Fretboard Notes
The neck, fully labelled
Every fret on every string. Tap a note name to light up every place it lives on the neck — the constellation is what your eye is learning to find.
Two anchors save your life: every open string repeats at the 12th fret, and every note at fret 5 (or 4 on the B string) matches the next open string up. Memorise the natural notes (no sharps/flats) on the low E and A strings — the rest of the neck falls out from those two.
Why this matters
If you can't immediately point to D on the G string, every other skill on guitar — soloing, comping, building chords on the fly — runs at half speed. Note recall is the keyboard equivalent of touch-typing: invisible when you have it, crippling when you don't.

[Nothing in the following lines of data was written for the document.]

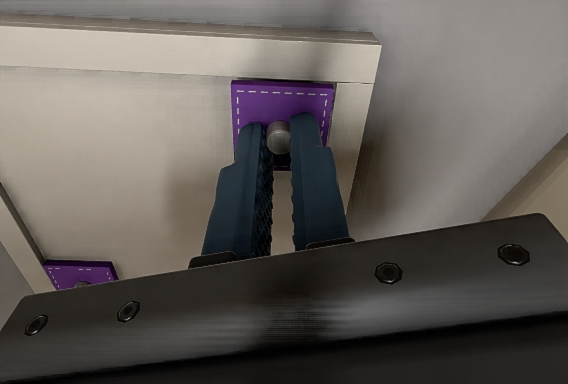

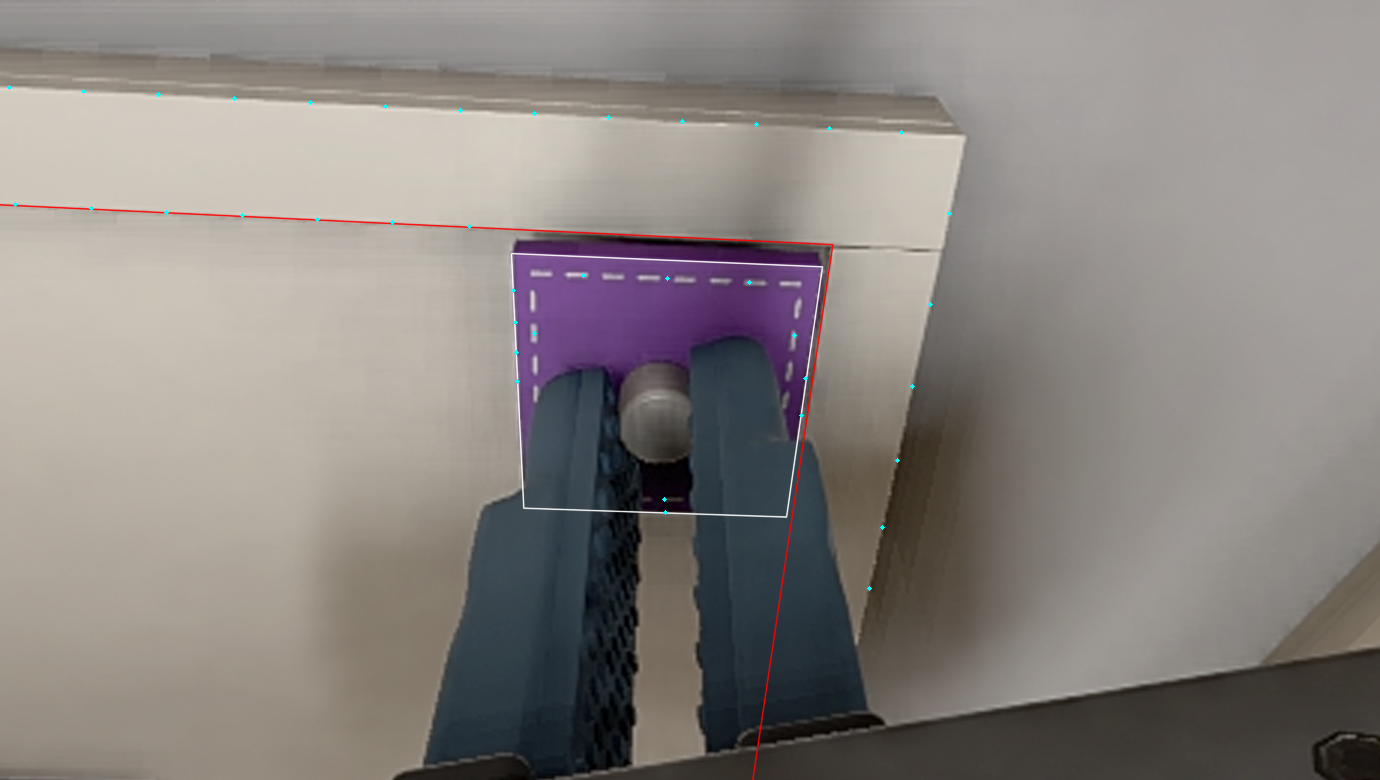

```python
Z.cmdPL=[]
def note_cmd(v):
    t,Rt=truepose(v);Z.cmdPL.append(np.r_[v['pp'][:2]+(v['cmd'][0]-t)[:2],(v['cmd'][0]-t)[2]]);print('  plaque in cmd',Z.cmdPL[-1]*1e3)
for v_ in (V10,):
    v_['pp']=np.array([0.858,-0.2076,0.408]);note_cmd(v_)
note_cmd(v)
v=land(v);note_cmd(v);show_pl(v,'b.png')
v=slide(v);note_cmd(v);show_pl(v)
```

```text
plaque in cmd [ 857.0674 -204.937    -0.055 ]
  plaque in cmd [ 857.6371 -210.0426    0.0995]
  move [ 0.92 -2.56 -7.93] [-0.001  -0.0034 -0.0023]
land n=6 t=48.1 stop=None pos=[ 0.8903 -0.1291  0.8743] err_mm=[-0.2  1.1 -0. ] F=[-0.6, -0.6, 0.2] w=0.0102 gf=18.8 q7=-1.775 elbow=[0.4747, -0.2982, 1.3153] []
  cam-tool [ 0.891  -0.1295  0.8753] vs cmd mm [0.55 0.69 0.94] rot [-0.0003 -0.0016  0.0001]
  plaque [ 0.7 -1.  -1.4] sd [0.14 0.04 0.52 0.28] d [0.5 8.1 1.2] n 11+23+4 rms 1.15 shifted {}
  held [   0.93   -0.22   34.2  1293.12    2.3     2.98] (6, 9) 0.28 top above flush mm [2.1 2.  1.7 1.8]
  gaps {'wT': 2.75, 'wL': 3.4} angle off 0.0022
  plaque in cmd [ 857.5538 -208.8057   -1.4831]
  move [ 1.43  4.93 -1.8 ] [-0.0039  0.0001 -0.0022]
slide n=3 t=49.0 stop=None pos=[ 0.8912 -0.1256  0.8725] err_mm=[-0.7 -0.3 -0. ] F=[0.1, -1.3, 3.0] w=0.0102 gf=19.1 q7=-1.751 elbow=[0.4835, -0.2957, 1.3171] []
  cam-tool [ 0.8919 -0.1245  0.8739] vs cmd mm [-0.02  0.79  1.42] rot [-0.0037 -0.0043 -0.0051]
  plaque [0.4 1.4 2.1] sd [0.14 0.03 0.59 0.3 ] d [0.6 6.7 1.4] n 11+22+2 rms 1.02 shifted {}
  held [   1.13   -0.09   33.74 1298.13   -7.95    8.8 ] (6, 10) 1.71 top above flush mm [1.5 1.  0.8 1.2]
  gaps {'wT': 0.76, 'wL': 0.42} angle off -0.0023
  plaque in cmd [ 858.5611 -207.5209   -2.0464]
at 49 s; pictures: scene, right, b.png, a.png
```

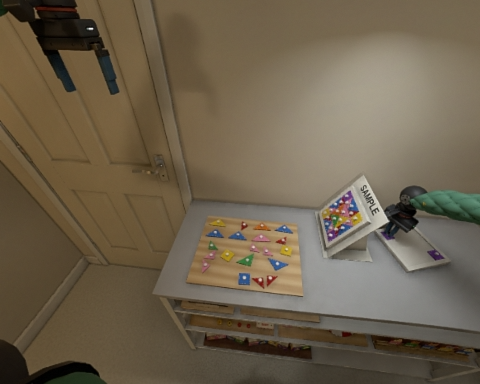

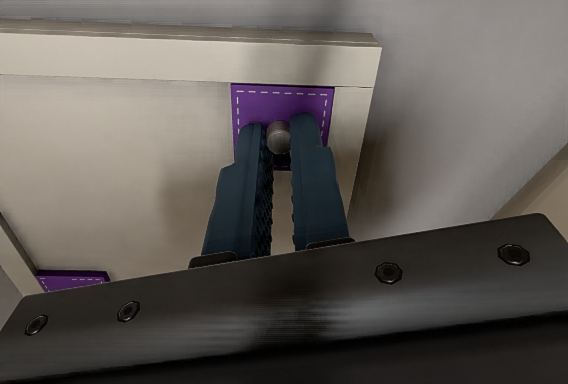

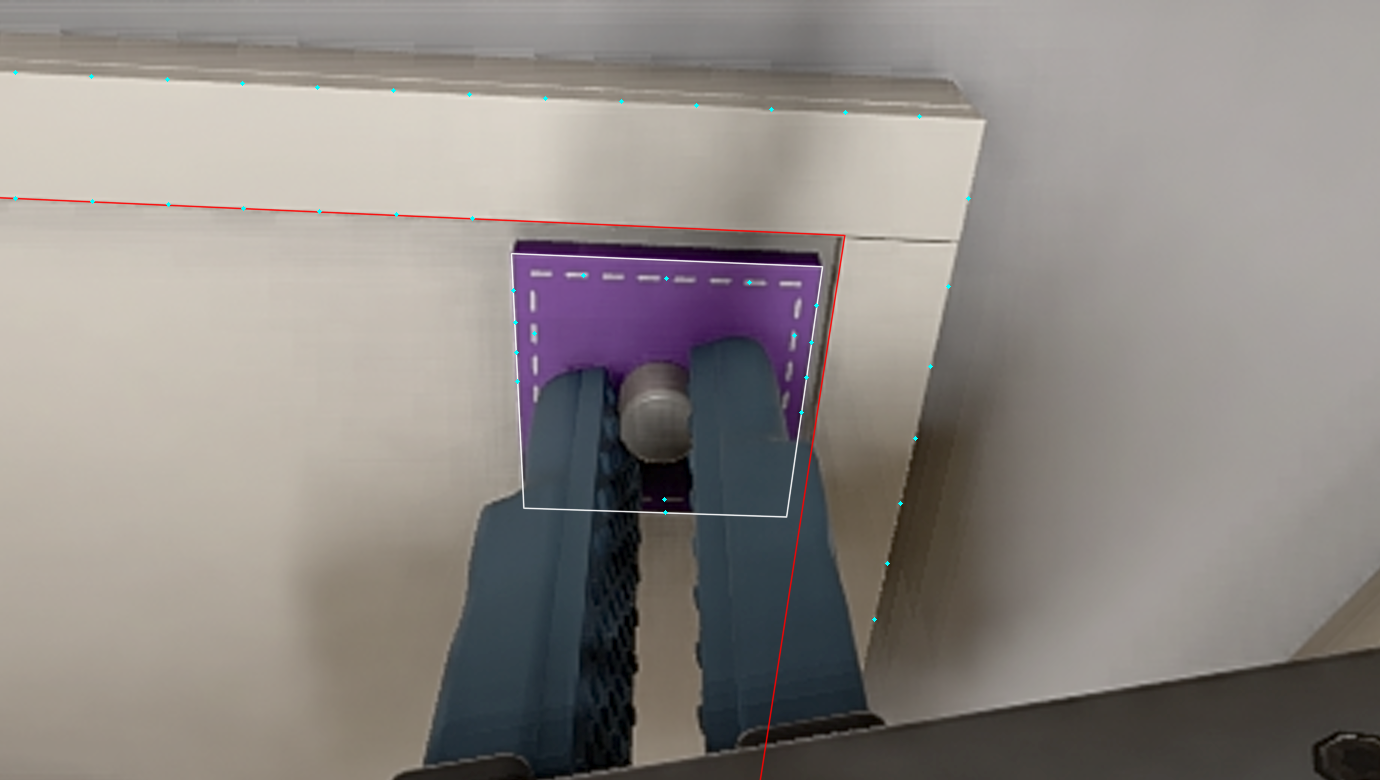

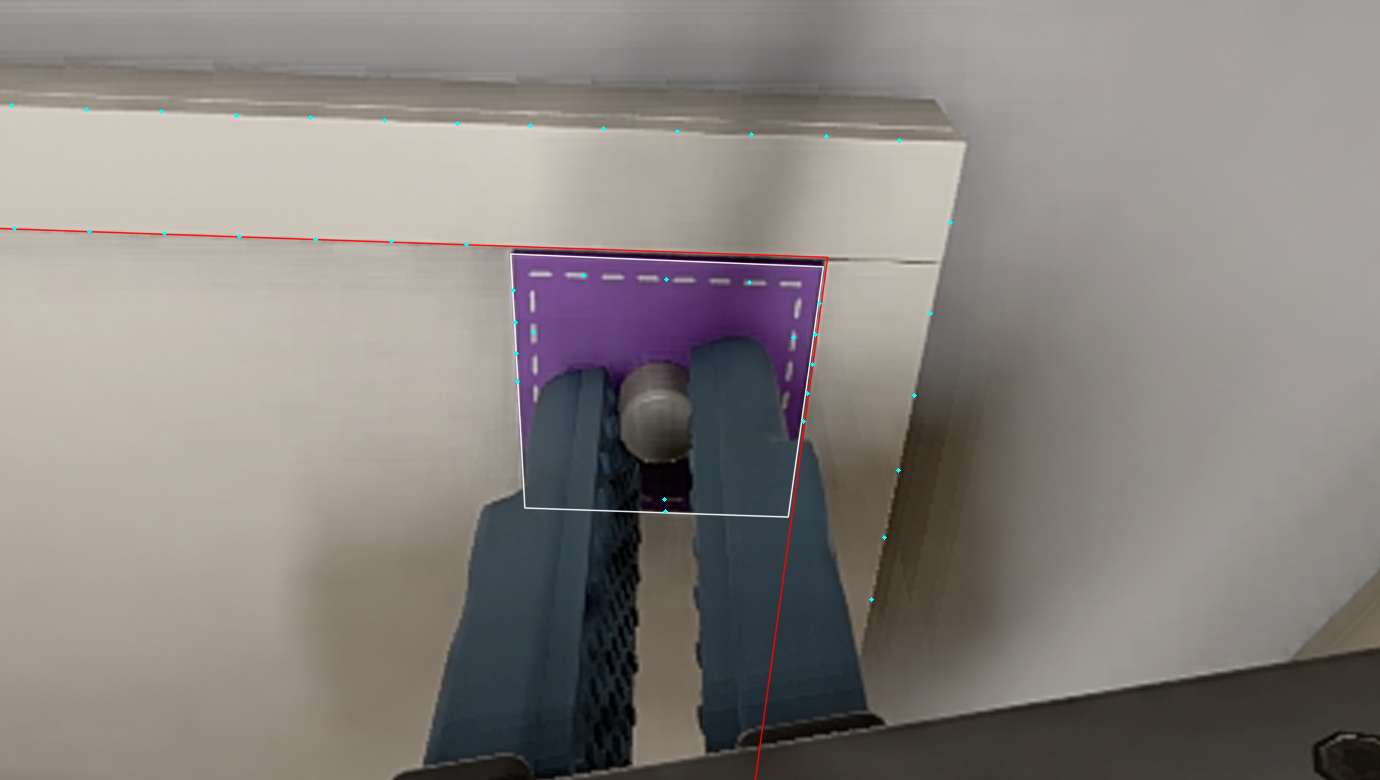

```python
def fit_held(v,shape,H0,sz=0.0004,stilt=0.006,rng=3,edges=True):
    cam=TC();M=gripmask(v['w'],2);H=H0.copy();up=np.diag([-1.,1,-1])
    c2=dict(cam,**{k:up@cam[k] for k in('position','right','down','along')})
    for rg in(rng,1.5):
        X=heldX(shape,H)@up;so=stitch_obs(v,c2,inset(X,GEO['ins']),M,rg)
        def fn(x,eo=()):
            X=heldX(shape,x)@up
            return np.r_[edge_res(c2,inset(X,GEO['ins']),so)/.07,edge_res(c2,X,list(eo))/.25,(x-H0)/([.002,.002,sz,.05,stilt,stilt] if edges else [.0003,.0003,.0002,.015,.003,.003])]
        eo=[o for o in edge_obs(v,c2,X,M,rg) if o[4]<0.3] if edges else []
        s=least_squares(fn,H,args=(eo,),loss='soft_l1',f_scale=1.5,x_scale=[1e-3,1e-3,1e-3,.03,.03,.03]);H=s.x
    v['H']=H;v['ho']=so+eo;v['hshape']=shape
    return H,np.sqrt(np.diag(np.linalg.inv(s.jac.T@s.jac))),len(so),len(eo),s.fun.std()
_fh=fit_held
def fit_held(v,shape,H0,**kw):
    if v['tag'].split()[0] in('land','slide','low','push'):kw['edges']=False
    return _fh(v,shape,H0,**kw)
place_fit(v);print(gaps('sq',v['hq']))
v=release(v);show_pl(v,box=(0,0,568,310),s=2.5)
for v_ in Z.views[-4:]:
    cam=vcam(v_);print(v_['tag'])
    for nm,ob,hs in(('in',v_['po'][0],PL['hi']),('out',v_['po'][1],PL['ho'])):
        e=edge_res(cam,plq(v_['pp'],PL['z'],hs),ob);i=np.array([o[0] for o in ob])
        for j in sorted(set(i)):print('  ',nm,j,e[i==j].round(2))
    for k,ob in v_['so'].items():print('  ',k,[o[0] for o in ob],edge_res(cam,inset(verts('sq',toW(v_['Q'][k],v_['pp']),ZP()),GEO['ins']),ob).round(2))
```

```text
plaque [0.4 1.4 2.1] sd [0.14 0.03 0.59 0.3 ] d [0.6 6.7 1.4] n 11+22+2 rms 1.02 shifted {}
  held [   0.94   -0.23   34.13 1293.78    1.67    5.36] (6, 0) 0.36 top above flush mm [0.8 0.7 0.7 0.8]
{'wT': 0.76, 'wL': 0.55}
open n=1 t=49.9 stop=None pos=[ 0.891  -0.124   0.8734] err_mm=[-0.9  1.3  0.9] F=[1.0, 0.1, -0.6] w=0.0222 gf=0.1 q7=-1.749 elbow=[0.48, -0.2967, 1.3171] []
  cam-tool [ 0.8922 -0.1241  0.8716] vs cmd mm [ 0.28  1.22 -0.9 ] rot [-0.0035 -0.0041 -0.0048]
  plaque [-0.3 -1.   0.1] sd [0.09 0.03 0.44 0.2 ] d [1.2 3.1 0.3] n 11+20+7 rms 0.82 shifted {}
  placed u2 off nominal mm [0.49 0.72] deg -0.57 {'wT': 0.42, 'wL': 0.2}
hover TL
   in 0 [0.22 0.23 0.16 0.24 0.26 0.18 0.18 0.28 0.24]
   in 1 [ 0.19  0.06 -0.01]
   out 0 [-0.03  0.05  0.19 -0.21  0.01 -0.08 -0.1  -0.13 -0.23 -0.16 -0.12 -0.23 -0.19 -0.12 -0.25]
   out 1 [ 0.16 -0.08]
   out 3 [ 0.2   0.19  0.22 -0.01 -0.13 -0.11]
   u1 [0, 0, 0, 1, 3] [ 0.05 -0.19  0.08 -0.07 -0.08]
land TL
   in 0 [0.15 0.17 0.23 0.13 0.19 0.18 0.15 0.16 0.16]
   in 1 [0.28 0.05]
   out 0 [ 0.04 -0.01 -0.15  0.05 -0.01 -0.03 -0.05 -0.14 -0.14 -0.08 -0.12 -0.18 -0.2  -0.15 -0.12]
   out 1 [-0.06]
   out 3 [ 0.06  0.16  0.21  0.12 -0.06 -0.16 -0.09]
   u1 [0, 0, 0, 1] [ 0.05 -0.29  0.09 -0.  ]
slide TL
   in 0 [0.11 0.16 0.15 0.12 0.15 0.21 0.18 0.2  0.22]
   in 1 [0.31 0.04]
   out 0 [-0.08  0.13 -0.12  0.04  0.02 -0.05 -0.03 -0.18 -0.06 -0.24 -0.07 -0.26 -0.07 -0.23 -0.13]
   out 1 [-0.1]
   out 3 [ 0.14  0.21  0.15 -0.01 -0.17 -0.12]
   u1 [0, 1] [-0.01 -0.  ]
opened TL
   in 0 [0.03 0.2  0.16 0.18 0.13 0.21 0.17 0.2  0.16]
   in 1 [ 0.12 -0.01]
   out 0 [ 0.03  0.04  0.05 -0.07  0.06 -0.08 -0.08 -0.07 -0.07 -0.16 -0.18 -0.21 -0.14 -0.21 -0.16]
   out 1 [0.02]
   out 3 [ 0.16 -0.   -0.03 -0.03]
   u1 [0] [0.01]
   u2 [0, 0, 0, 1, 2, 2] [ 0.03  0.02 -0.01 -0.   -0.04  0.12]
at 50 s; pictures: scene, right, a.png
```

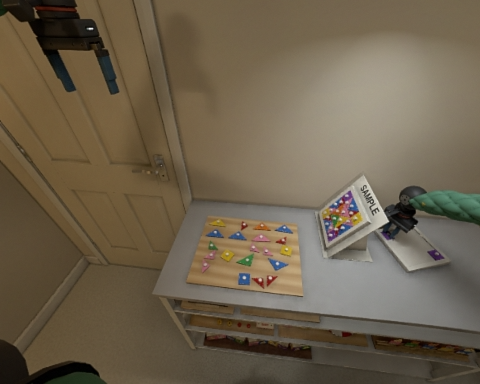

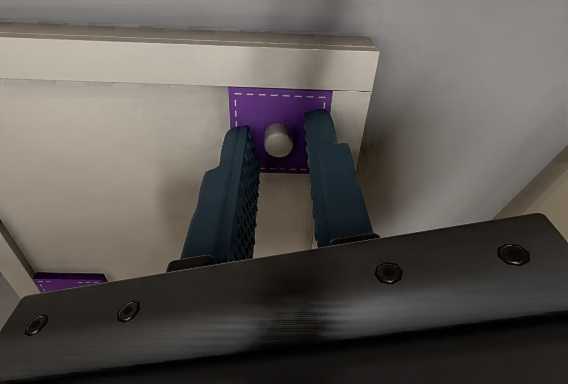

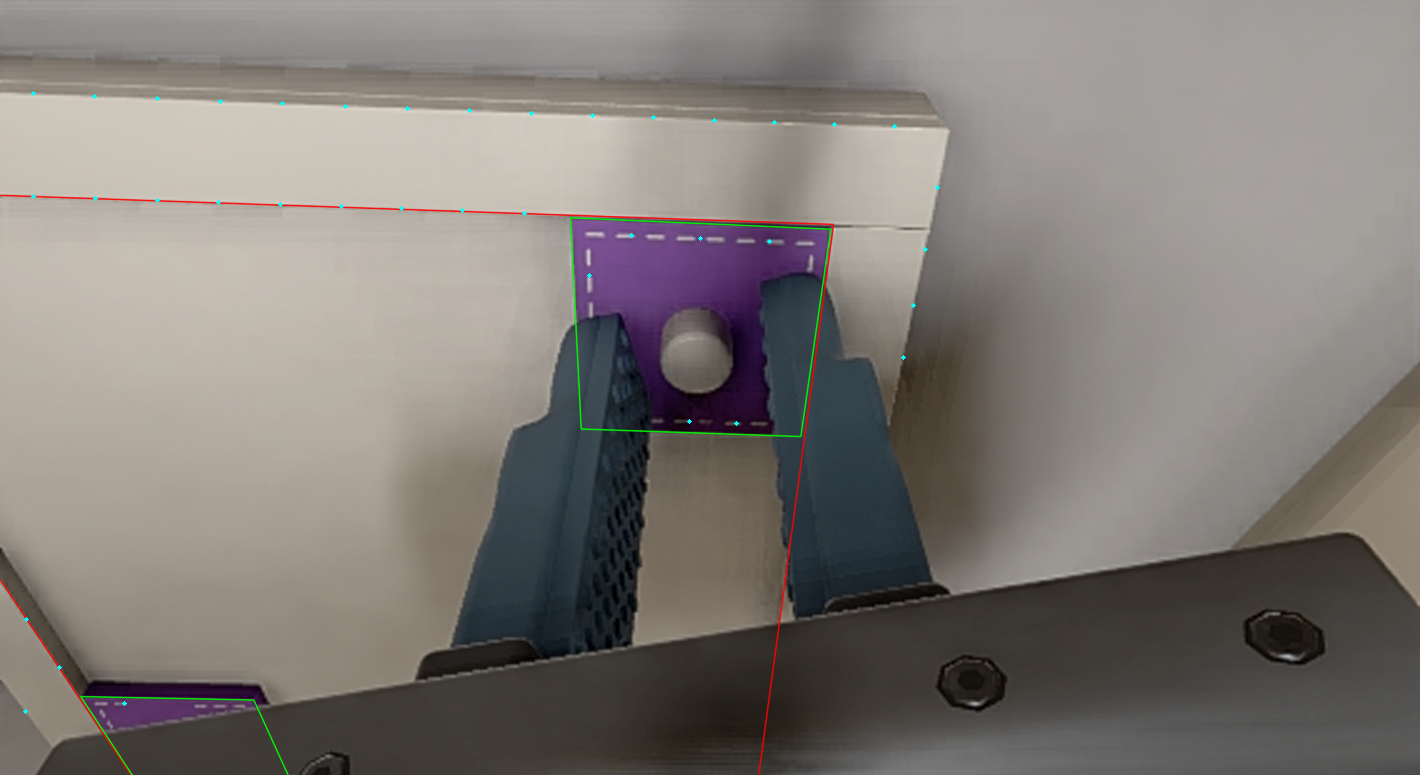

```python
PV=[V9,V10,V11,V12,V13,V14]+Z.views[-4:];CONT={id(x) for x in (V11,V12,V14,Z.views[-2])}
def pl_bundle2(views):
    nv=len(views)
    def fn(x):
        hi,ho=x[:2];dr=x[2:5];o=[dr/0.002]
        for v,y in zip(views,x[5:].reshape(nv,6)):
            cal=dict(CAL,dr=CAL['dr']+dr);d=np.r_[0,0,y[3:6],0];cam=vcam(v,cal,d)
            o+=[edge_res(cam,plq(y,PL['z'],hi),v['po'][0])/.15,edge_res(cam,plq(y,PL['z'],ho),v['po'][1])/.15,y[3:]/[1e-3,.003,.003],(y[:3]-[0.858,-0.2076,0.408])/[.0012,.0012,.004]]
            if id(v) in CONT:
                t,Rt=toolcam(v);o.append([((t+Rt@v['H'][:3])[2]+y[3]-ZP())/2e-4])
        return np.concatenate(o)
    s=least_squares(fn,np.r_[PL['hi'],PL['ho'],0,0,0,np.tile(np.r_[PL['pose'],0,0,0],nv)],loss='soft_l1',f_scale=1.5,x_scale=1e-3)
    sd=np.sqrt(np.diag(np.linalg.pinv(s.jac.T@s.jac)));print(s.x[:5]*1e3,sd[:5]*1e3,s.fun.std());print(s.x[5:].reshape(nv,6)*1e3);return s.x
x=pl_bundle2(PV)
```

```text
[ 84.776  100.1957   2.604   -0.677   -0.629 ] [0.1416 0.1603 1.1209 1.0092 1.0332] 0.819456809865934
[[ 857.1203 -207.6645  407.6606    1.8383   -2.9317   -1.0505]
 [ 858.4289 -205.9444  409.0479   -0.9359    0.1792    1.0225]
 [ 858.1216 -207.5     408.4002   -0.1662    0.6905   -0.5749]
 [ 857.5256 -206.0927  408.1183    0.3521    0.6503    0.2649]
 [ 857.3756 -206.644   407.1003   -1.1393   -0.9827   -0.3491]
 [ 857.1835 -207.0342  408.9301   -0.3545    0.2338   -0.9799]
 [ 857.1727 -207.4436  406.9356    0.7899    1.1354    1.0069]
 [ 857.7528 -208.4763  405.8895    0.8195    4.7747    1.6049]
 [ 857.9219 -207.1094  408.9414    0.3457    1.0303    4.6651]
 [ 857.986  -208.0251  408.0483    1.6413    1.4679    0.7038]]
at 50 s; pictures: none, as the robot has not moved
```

This trainer is fast. Prompts come one after the other, you click, you move on. The reps build the muscle.
Anchor frets — the shortcuts
You don't need to memorise 72 positions cold. Three anchors collapse the work:
| Anchor | What it gives you |
|---|---|
| Open strings | E · A · D · G · B · e (low to high). The starting points for every string. |
| 5th fret rule | Every fret-5 note matches the next open string up — except the G string (use fret 4 there because B is only 4 semitones from G). This is how guitarists tune by ear. |
| 12th fret = octave | Whatever you know at fret X repeats at fret X+12. Fret 12 looks exactly like the open strings, an octave higher. |
| Inlay dots: 3, 5, 7, 9, 12 | The double-dot at 12 is the visual reset. Frets 3, 5, 7, 9 are where the natural notes cluster on the lowest strings. |
The visualizer above this section is the entire fretboard with every note printed. Tap a root chip (C, D, …) to light up that note across all six strings — that's the "constellation" each note forms. Internalising the constellation for A, D, E, and G is 80% of the work.
Memory technique: octave shapes
Every note repeats in three places within a 12-fret span. The shapes between octaves are constant:
- Low E → D string, +2 frets — e.g. A on low E (fret 5) and A on D string (fret 7).
- A → G string, +2 frets — e.g. D on A (fret 5) and D on G (fret 7).
- D → B string, +3 frets — yes, +3 not +2. The G–B interval is a major 3rd, not a 4th. The B string is the troublemaker.
- G → high e, +3 frets — same compensating jump.
If you know a note in one place, the other two are these fixed offsets away. The Octave Trainer drills exactly these shapes.
Why piano players have it easier (and why we don't care)
On piano, every note has exactly one home. On guitar, the same pitch lives in 3–4 places, which is what makes the instrument hard to learn but vastly more expressive to play. The redundancy is a feature: knowing all the places to find a G means you can pick the fingering that fits the rest of the phrase, instead of being stuck with one shape.